New Zealand flax is dependably hardy and evergreen in USDA zones 9 to 11, but gardeners in zones 7 and 8 may find that the plants return each spring after dying back if they are heavily mulched for the winter. More often, cold-weather gardeners grow them as potted plants that are moved to shelter for the winter.

Fertilizer

These plants tolerate poor soil and thus don't usually require much in the way of feeding. An annual top-dressing of well-rotted compost can help provide nutrients and retain soil moisture.

Being Grown in Containers

Phormium tenax can easily be grown in containers. Choose a rich, organic mix over a traditional potting soil and keep the plant well-watered in summer’s heat, but don't allow it to sit in wet soil for a prolonged period of time. Don’t allow the plants to experience frost. When wintered indoors, it prefers cool temperatures but lots of sunlight.

Propagating New Zealand Flax

Lift and divide plants in the spring. You can start new plants indoors by potting larger rhizome pieces and allowing them to grow a bit before relocating outdoors. New Zealand flax can also be started from seed, although it needs a warm temperature of over 60 degrees Fahrenheit to germinate.

Common Pests/ Diseases

Mealybugs can infest plants and are hard to eradicate from inside the long leaves. Many times it’s easiest to just dispose of the infested plant. Fungal leaf spots may also mar the leaves.

When grown indoors, these plants are susceptible to many of the common pests affecting other houseplants, including mites and whiteflies. Horticultural soaps and oils are the first options for treating these pests.

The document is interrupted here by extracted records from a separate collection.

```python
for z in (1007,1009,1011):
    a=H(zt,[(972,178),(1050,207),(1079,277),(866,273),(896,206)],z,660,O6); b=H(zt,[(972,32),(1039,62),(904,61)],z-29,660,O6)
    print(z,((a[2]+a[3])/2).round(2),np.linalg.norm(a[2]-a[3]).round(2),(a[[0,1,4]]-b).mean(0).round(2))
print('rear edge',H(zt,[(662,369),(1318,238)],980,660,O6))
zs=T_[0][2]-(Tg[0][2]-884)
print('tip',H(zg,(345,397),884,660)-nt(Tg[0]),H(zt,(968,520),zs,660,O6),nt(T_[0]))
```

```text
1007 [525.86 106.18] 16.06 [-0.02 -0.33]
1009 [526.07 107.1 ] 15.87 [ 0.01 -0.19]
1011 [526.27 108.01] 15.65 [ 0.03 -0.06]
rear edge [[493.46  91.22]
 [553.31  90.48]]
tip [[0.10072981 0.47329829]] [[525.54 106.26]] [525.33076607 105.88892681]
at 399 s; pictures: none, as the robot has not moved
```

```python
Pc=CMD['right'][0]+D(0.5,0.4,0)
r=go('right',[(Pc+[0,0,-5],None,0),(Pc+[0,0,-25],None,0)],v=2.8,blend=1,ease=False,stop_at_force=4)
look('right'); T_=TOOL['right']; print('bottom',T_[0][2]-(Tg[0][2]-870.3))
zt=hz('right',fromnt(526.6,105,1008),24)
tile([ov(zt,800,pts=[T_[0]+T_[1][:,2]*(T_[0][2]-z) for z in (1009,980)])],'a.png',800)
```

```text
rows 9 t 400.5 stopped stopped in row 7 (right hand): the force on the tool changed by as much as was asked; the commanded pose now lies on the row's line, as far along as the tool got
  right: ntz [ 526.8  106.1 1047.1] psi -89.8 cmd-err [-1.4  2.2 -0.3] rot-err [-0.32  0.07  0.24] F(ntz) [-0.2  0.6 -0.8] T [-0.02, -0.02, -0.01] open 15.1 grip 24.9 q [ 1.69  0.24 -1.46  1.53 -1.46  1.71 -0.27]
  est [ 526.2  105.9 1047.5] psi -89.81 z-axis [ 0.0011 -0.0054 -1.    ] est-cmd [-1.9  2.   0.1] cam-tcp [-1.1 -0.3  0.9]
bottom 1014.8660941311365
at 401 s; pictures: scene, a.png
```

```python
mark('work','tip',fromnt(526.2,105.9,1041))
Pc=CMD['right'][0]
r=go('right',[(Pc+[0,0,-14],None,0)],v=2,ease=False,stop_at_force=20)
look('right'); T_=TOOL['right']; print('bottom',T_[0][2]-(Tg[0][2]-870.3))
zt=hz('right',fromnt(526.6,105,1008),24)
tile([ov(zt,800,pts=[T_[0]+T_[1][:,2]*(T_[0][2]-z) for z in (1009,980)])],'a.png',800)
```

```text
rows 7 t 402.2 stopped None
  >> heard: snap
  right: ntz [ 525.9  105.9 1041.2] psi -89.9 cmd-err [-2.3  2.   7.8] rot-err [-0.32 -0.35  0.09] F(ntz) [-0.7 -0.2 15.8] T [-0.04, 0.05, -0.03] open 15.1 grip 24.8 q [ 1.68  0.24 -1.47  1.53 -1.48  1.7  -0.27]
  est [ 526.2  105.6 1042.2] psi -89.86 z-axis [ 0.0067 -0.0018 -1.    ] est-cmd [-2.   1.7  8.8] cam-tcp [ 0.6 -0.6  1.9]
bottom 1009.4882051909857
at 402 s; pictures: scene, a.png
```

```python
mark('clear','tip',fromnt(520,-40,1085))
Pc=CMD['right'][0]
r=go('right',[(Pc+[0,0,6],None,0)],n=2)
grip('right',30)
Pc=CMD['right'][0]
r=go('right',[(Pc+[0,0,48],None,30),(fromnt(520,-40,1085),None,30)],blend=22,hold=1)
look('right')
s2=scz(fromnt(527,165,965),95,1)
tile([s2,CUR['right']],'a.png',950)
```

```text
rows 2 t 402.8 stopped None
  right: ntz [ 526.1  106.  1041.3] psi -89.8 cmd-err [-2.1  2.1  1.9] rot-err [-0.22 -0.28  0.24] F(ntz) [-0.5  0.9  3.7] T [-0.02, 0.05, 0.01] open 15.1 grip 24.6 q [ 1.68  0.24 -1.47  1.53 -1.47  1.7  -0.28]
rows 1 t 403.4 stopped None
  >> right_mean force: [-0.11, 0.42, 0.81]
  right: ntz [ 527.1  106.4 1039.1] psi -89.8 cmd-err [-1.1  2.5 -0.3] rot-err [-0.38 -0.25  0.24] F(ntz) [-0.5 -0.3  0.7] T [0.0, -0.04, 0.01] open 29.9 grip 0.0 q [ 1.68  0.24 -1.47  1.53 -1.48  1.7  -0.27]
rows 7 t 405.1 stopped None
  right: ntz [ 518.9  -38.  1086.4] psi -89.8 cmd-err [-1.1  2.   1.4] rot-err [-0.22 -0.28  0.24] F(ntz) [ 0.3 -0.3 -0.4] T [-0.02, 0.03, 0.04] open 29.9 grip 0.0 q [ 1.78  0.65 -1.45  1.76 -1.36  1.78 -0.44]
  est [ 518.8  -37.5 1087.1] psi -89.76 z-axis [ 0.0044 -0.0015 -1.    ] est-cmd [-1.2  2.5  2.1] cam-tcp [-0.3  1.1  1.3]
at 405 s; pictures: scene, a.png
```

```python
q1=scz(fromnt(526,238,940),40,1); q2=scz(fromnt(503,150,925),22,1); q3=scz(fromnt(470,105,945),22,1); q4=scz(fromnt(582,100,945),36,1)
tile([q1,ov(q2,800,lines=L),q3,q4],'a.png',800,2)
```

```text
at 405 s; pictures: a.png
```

Varieties of New Zealand Flax

New varieties of Phormium are introduced just about every year and they get more and more ornamental. Take a look around your local nursery to see what they've come up with this year. Be aware that the cultivars and hybrids are sometimes more temperamental than the pure P. tenax species plant. Established favorites include:

  • Phormium tenax 'Bronze Baby' has bronze foliage and grows to about 2 feet tall with a 2- to 3-foot spread. It is a good choice for containers.
  • Phormium 'Duet' is a dwarf plant (about 1 foot tall). It has green leaves edged in cream, with very stiff leaf blades.
  • Phormium 'Jester' has bronze leaves with green striping. It is about 3 feet tall.
  • Phormium 'Sundowner' has green leaves with rosy-pink margins. It is about 6 feet tall and wide.

New Zealand Flax vs. Lesser New Zealand Flax

A closely related species that also goes by the common name New Zealand flax or lesser New Zealand flax is P. colensoi. This plant is less common than P. tenax, with shorter leaves that have a lesser degree of recurve. The seed pods are twisted and pendulous in shape.

These species readily interbreed, and some of the named cultivars are crosses between the two species.

Landscape Uses

Use New Zealand flax in place of Dracaena or spiky vinca in containers and in place of ornamental grasses in garden beds. Contrast Phormium's dramatic leaves with low-growing, delicate foliage, such as perennial geraniums and coreopsis. New Zealand flax can even be grown successfully in boggy areas. The leaves can also be cut in the fall for use in flower arrangements.